Recuperando algunos de los tropos de sus obras previas, como la ambientación neoyorquina, el entorno adolescente o sus más que evidentes predisposiciones a lo grotesco, Henenlotter propone aquí su particular visión del mito de Frankenstein o el moderno Prometeo: Jeffrey es un joven electricista aspirante a neurocirujano, perdidamente enamorado de su novia; en una barbacoa familiar, un cortacésped sesga la vida de la chica provocándole una muerte cruel y espeluznante. Jeffrey se propone devolver a la vida a su prometida y para ello recolecta los miembros corporales necesarios de varias prostitutas del sórdido Nueva York nocturno. Además de lo cruel de sus pretensiones, Jeffrey tendrá que lidiar con el proxeneta de esas mujeres que ahora dan cuerpo a su resucitada amada, entre otros problemas. Con salvaje honestidad a la hora de respetar el legado histórico de su punto de partida, Henenlotter se mueve con comodidad elevando las ramas más salvajes y anárquicas del género con su habitual mezcolanza de terror, comedia y violencia gráfica, que en sus excesos escapa de la provocación al presentar sus extremismos de una manera bastante irónica; aspecto este fundamental para comprender su mirada al terror con un paródico e ingenuo sentido, dando la comicidad necesaria que permite disfrutar de lo perverso de su contenido.

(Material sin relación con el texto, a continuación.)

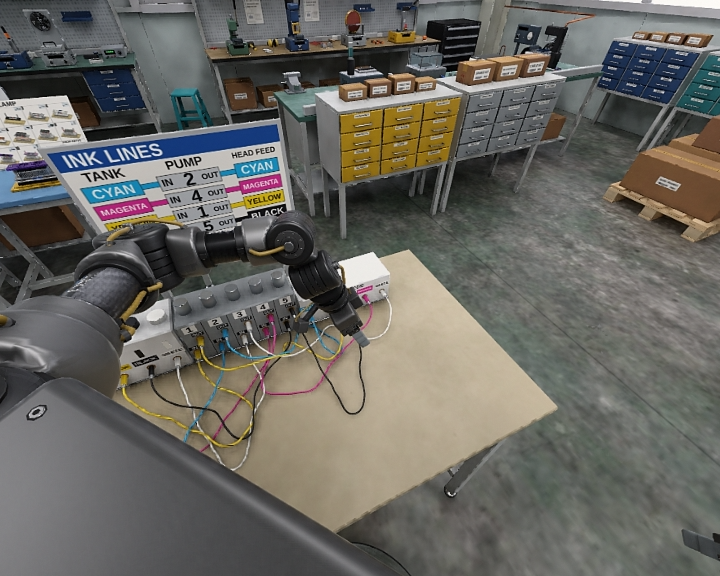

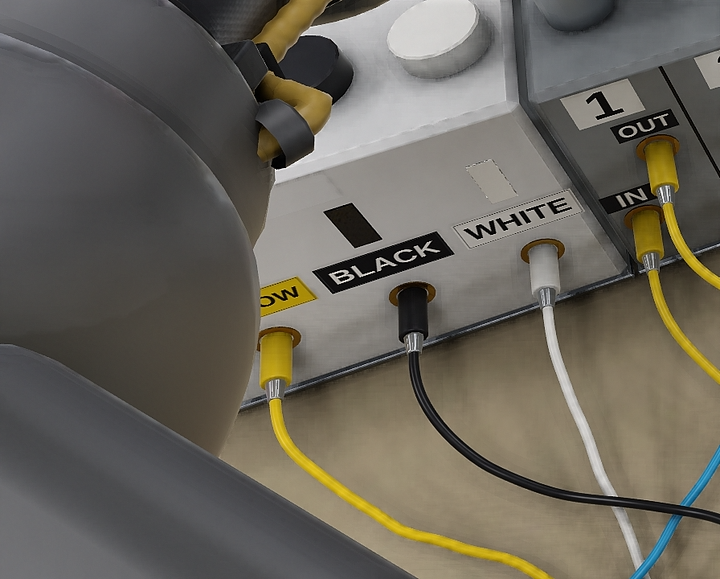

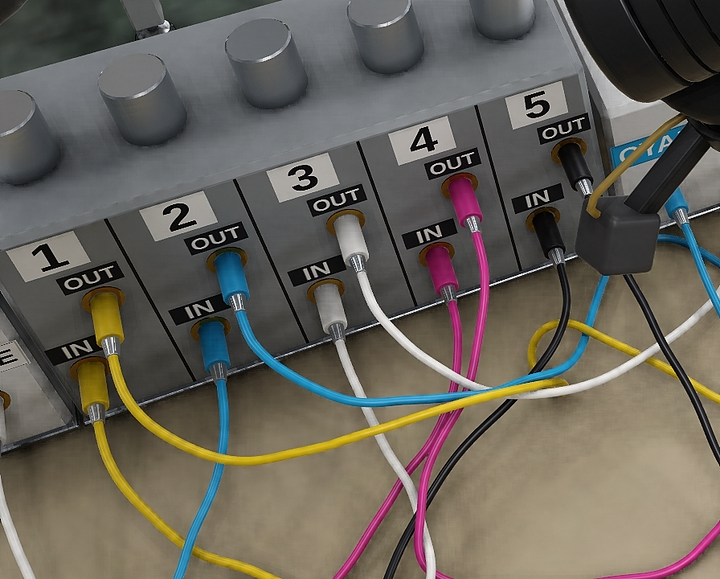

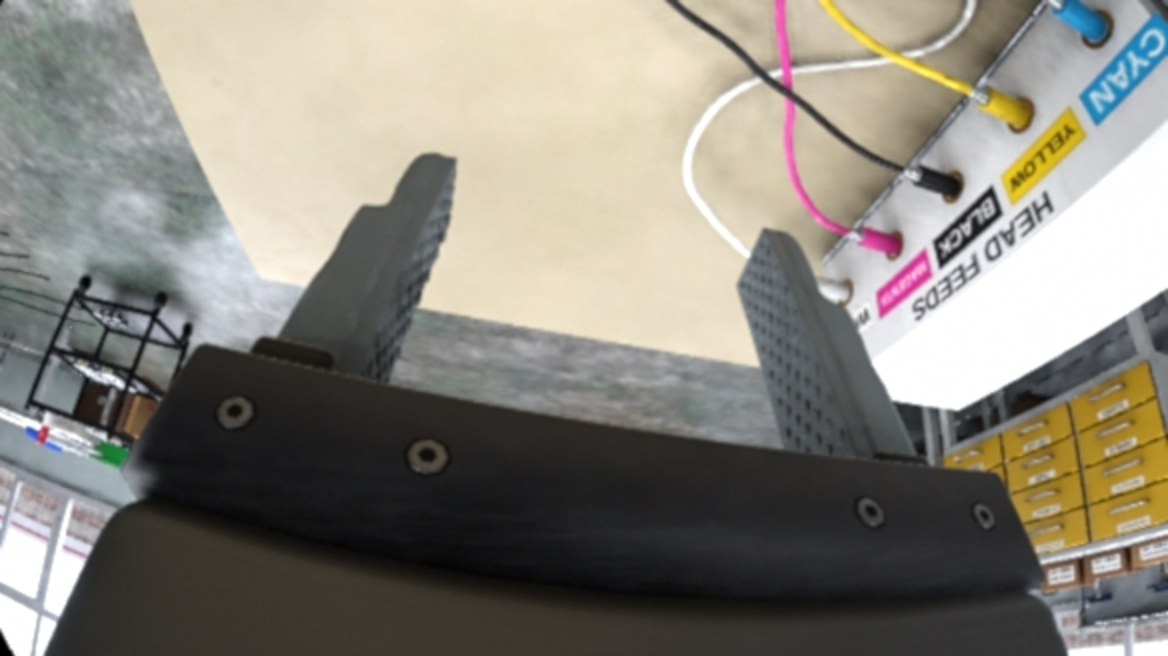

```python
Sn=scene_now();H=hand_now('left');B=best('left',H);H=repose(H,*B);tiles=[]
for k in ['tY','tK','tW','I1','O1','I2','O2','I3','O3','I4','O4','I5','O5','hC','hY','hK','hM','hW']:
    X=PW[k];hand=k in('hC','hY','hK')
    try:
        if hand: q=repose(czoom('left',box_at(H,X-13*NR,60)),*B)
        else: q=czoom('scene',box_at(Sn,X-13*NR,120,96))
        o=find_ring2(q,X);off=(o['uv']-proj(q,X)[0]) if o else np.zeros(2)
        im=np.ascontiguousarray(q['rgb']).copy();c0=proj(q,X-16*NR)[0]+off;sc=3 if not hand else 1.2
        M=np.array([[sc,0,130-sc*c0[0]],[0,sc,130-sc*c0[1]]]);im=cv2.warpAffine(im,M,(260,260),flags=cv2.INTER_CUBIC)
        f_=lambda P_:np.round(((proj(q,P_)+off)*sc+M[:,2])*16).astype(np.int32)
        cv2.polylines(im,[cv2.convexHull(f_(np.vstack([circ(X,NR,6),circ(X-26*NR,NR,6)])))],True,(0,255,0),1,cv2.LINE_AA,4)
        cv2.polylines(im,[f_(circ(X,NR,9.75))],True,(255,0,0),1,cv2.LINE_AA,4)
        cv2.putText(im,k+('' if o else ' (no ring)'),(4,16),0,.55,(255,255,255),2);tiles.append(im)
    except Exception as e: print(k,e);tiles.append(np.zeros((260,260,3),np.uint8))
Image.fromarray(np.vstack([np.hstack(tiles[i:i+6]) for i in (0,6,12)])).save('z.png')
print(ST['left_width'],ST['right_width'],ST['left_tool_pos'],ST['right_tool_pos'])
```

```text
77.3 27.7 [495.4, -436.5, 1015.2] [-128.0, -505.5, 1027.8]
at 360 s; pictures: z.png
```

Su sentido hacia la diversión es una de sus mejores armas, recobrando con hilaridad viejos ítems como el ‹mad doctor› (al igual que pocos años antes hizo, a modo de ejemplo, el Re-Animator de Stuart Gordon), con sus ansias hacia la experimentación humana, en este caso en un contexto estudiantil bajo el que envolver aún más su inocente inmersión hacia los estertores más salvajes del terror. Siendo su película donde más claro está el énfasis cómico (las saga de Basket Case y Brain Damage eran algo más sutiles en este aspecto), Henenlotter acompaña la narración con una serie de elementos que redondean el tono de la propuesta: un puñado de personajes carismáticos (desde el protagonista, Jeffrey, hasta el antagonista proxeneta), el calado subversivo de sus escenas de impacto (donde, como en los inicios del gore, se revierte la violencia en gag cómico) y una sórdida ambientación nocturna neoyorquina, heredada también de alguna de sus anteriores películas. En una época donde las comedias de terror funcionaban por el perfecto equilibrio a la hora de responder ante las arquitecturas de ambos géneros, Henenlotter aprueba con nota con sus Vicios diabólicos dentro de la vertiente más ‹underground› del horror.